“Too Big to Fail” has become a part of our national
consciousness. Absent from the TBTF narrative is the story of the modernization
and the end of the “Food Stamp” as we have known it.
One of the largest financial institutions and federal
bailout recipients in our country, JPMorgan Chase, is currently responsible for
the doling out of welfare to the United States population. When did this
happen? And why?
The Electronic Benefits Transfer (EBT) idea was part of the
1990s’ welfare reform, and the USDA was tasked with removing Food Stamps from
circulation. Many veterans of the Food Stamp Program will attest to the
embarrassing nature of the Food Stamp itself. A friend once told me that when
he pulled them out of his pocket in line at the grocery store, it was as if the
whole world went into “slow motion.”
However, saving social welfare recipients from embarrassment
was not the goal when creating the EBT system. It was designed primarily to
reduce costs and fraud, such as the huge problem of the illegal sale of stamps.
EBT allows welfare beneficiaries to swipe their card at almost all Point of
Sale terminals (the terminals in grocery stores). This allows all transactions
to occur digitally in the same way a debit card is linked to a checking
account. Money spent is deducted from a family’s total benefit and participants
can check their balance using a toll free number. While not perfect, EBT has
prevented fraud by printing the head of the household’s name clearly on the
card and when coupled with a Photo ID, makes it harder to play the system. Most
state EBT programs also issue cash assistance, unemployment benefits, and
Women, Infants and Children assistance through EBT cards.

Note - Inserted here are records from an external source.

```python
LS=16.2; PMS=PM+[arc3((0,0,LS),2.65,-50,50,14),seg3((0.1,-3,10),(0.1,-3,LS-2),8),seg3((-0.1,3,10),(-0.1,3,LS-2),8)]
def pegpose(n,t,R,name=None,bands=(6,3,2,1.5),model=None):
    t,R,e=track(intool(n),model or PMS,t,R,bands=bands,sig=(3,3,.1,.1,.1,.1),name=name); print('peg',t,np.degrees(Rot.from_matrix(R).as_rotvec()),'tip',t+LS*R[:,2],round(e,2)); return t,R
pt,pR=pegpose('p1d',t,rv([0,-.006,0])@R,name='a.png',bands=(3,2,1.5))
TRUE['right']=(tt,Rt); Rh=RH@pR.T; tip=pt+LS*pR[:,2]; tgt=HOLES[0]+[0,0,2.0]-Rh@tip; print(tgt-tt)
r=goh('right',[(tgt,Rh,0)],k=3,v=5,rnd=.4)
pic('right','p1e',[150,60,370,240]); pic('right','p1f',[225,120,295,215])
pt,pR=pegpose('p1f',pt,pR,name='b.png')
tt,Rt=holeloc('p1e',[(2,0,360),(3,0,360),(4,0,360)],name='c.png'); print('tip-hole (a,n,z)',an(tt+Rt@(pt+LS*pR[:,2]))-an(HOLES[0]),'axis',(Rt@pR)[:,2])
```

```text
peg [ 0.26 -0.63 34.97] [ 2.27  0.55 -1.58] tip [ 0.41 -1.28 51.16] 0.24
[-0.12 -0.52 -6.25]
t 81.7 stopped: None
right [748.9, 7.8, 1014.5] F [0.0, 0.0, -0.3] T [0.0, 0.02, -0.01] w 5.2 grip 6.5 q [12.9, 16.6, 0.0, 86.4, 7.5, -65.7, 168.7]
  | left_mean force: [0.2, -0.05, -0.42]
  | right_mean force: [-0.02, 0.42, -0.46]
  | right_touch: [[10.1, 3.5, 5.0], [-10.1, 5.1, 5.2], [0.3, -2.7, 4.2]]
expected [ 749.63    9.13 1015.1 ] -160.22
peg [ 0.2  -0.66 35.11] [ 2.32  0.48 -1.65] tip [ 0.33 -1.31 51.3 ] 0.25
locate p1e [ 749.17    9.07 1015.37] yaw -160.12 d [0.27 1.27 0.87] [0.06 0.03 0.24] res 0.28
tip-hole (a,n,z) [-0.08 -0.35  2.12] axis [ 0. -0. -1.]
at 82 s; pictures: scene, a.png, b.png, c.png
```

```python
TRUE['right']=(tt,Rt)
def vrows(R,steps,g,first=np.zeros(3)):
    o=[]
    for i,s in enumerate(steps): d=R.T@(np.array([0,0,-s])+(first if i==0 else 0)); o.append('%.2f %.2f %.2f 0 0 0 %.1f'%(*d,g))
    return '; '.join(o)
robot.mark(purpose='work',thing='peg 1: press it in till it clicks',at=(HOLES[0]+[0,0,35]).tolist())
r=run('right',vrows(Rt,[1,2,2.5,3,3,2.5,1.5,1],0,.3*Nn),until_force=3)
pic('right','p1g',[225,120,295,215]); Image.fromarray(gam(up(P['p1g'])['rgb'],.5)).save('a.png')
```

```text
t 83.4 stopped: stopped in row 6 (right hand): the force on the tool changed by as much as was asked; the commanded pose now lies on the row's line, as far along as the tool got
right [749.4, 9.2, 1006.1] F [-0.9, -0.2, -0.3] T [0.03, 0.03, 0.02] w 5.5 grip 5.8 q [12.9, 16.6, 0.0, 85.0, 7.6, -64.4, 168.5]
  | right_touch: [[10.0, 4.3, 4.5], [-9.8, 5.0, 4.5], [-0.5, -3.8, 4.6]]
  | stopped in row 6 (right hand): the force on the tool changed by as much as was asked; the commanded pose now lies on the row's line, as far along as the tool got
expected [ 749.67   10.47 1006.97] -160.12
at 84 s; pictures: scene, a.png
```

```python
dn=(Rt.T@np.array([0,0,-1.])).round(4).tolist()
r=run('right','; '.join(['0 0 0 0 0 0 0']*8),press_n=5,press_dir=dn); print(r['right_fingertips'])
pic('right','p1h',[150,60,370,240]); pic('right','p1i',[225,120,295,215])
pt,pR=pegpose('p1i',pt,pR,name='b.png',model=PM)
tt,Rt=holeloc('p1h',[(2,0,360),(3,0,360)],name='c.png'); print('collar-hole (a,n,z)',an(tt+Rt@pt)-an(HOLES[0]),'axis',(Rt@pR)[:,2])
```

Today, 99 percent of all welfare transactions are made using
Point of Sale terminals. More than 9.3 percent of the population receives money
from the Supplemental Nutrition Assistance Program (SNAP, AKA Food Stamps) through
these cards.
States are given discretion in choosing their EBT service
provider. In almost every case, this provider is a private corporation (Indiana
very recently ditched IBM in favor of state control of modernization
functions). According to the USDA website, 28 out of the 50 states have EBT
programs being run by JPMorgan Chase Electronic Financial Services (EFS). The
remainder of these state EBT systems are mostly split between two other
companies, Affiliated Computer Services and e-Funds, recently acquired by
Fidelity National Information Services.
JPMorgan is by far the largest provider of services to
American citizens, providing services to the largest states like California,
Pennsylvania, New York and Florida. JPMorgan Chase inherited its EBT contracts
from Citigroup in 2003 after JPMorgan Chase bought Citicorp EFS (incidentally,
this was after Citigroup had an antitrust lawsuit filed against it in 1998 for
allegedly attempting to monopolize the EBT market).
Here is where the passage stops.